Сын его был очень смышленым, просто чудо. В четыре с половиной года начал читать, к тому же мог читать вверх ногами, перевернув газету. Он изобретал детские игры и правила для них, побеждал отца в шахматы и мог запомнить наизусть стихотворение в три четверостишия, прочитав всего два раза. Мне было понятно, что все это — россказни отца, потерявшего сына, отца, которому теперь не с кем играть в шахматы. И все же я попался на удочку. Когда он рассказывал, как они с Нахитом катались на лошадях, я представлял себе, что катаюсь вместе с ними; а когда сказал, что, учась в средней школе, Нахит ударился в религию, я, фантазируя, вставал вместе с бабушкой холодной зимней ночью на сахур,
[28]
как Нахит; как и он, я испытывал гнев и боль, видя нищету, невежество и глупость окружавших меня людей. Да, я почувствовал гнев! Слушая Доктора Нарина, я вспомнил, что я ведь тоже, несмотря на все замечательные черты моего характера. — юноша с глубоким внутренним миром, как и Нахит. Правда, когда на вечеринке компания со стаканами в руках и сигаретами решала предпринять что-нибудь этакое, веселенькое, чтобы привлечь к себе внимание, Нахит всегда забивался в угол и погружался в мысли, от которых смягчался его суровый взгляд. Да, бывало и такое: он вдруг неожиданно замечал в ком-нибудь скрытые достоинства, которых мы никогда не замечали; он начинал покровительствовать такому человеку, становился его другом — это мог быть сын уборщицы местного лицея или придурковатый механик-поэт из кинотеатра, вечно ставивший пленку задом наперед. Но эта дружба отнюдь не означала, что он отказывается от своего внутреннего мира. И потом, каждый хотел быть его другом, приятелем, как-то с ним сблизиться. Он был честным и красивым, почитал старших, а тех, кто моложе его…

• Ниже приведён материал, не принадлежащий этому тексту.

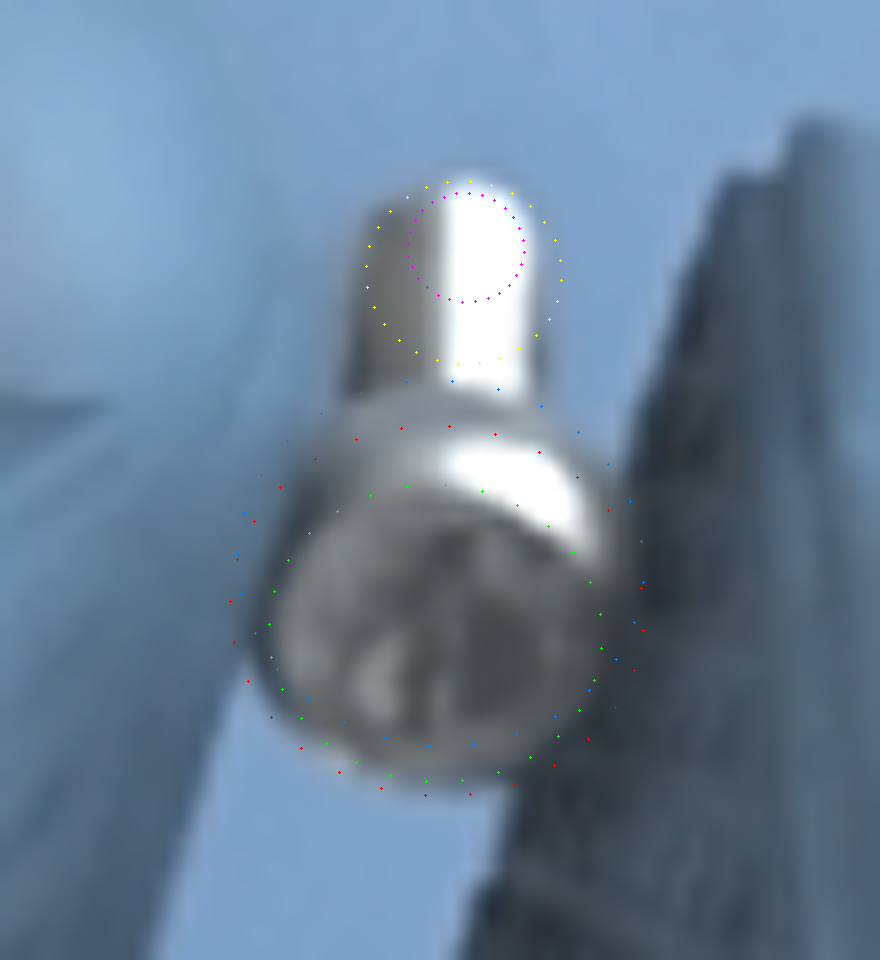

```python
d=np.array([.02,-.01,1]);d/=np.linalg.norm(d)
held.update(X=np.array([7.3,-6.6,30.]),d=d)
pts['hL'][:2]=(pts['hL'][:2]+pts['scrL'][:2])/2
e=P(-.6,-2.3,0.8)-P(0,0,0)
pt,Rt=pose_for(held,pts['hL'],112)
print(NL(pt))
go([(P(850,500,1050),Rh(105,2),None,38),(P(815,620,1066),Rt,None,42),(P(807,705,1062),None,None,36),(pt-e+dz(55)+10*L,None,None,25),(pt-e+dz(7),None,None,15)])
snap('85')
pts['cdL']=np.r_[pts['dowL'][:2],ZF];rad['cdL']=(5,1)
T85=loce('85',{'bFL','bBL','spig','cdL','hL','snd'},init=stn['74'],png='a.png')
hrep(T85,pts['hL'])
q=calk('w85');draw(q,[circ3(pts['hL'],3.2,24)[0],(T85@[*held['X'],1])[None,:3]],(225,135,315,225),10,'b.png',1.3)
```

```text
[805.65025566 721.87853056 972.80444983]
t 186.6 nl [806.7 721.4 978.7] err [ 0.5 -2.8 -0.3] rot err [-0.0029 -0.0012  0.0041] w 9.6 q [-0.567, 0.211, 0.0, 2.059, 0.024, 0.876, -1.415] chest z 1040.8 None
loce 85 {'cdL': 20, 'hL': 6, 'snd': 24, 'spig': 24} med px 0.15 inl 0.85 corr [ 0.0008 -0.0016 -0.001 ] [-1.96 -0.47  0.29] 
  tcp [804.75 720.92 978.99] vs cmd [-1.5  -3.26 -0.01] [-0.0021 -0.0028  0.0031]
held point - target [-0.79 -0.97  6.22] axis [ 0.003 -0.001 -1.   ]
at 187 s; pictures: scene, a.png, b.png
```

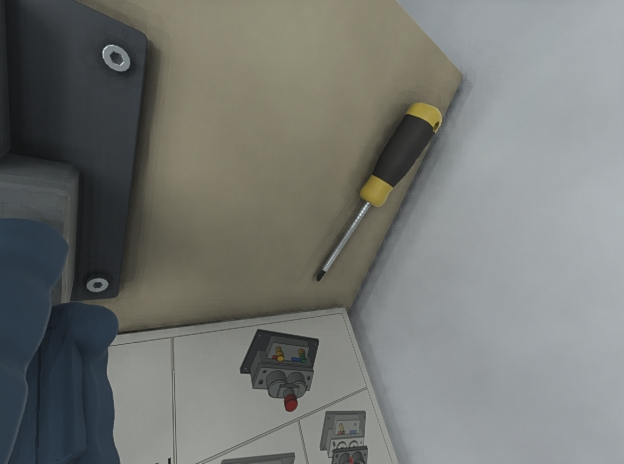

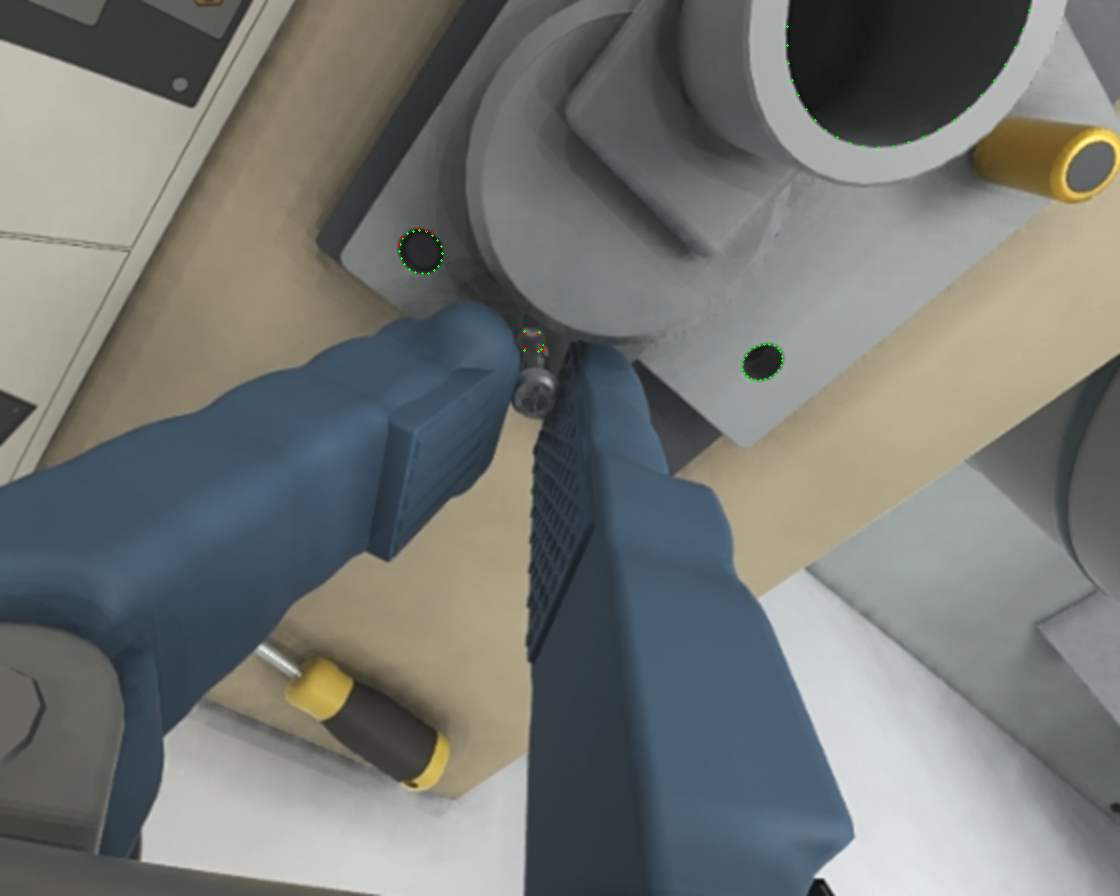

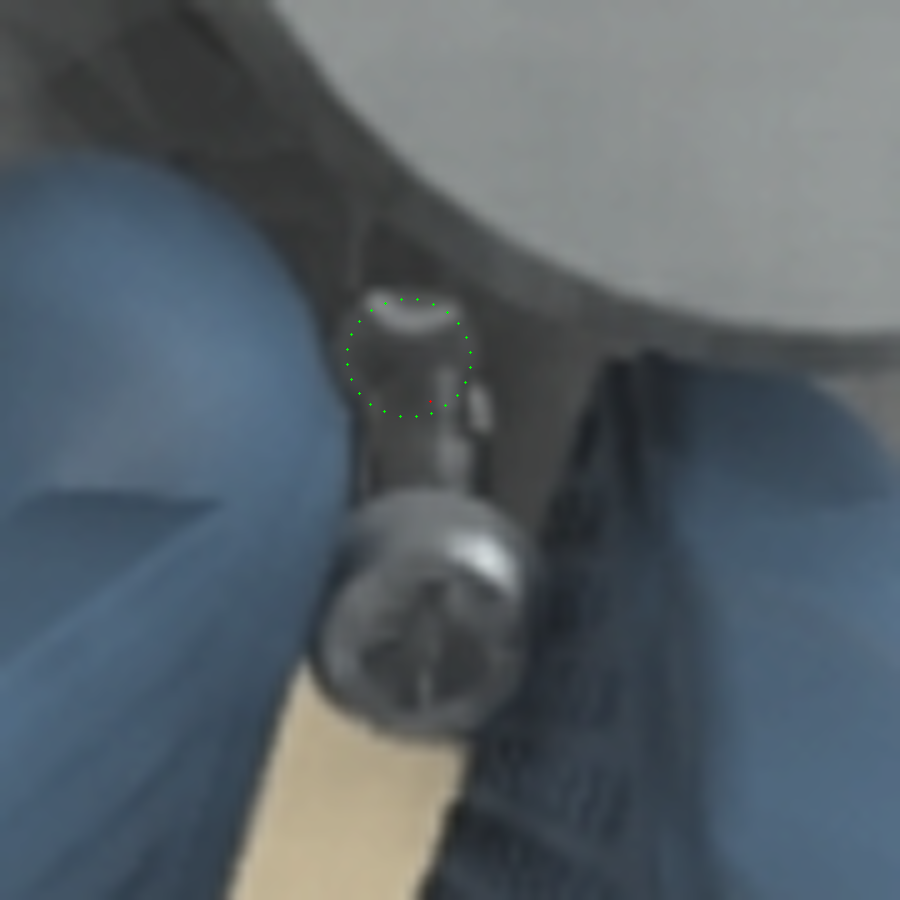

Я продолжал думать о Джанан. Я думал о ней все время, — так сломанный телевизор постоянно показывает только один канал, но на этот раз я думал о ней словно со стороны. Возможно, потому что начал смотреть другими глазами на себя.
— А потом он внезапно отдалился от меня, — продолжал Доктор Нарин, когда мы поднялись на вершину холма. — И лишь потому, что прочитал одну книгу.
Кипарисы на холме покачивались от слабого, но прохладного, свежего ветра. В стороне от кипарисов виднелись скала и большие камни. Сначала я решил, что это кладбище, но когда мы поднялись на вершину холма и стали бродить среди ровно стесанных больших глыб, Доктор Нарин рассказал, что некогда здесь была сельджукская крепость. Он указал напротив, на темневшие склоны холма, где было настоящее кладбище и росли кипарисы, на поля золотой пшеницы, на взгорья, где дул ветер и было пасмурно от мрачных туч, на деревню. Все, включая крепость, нынче принадлежало ему.
Отчего же парень ни с того ни с сего отказывается от этих полных жизни земель, кипарисов, тополей, от чудесных яблоневых садов и сосен; от крепости, от мыслей отца, посвященных сыну, от лавки с милыми сердцу предметами? Отчего пишет отцу, что больше не хочет его видеть, просит, чтобы тот не посылал никого его искать, потому что он хочет исчезнуть? В глазах Доктора Нарина иногда появлялось страшное выражение, и я не мог понять, что это — неприязнь ко мне, к таким, как я, и ко всему свету или же он просто обиженный и разучившийся слушать человек, давно махнувший рукой на этот проклятый мир. «Это все из-за Заговора», — произнес он. Против него, его мыслей, вещей, которым он посвятил свою жизнь, против всего, что жизненно важно для этой страны, устроен Великий Заговор.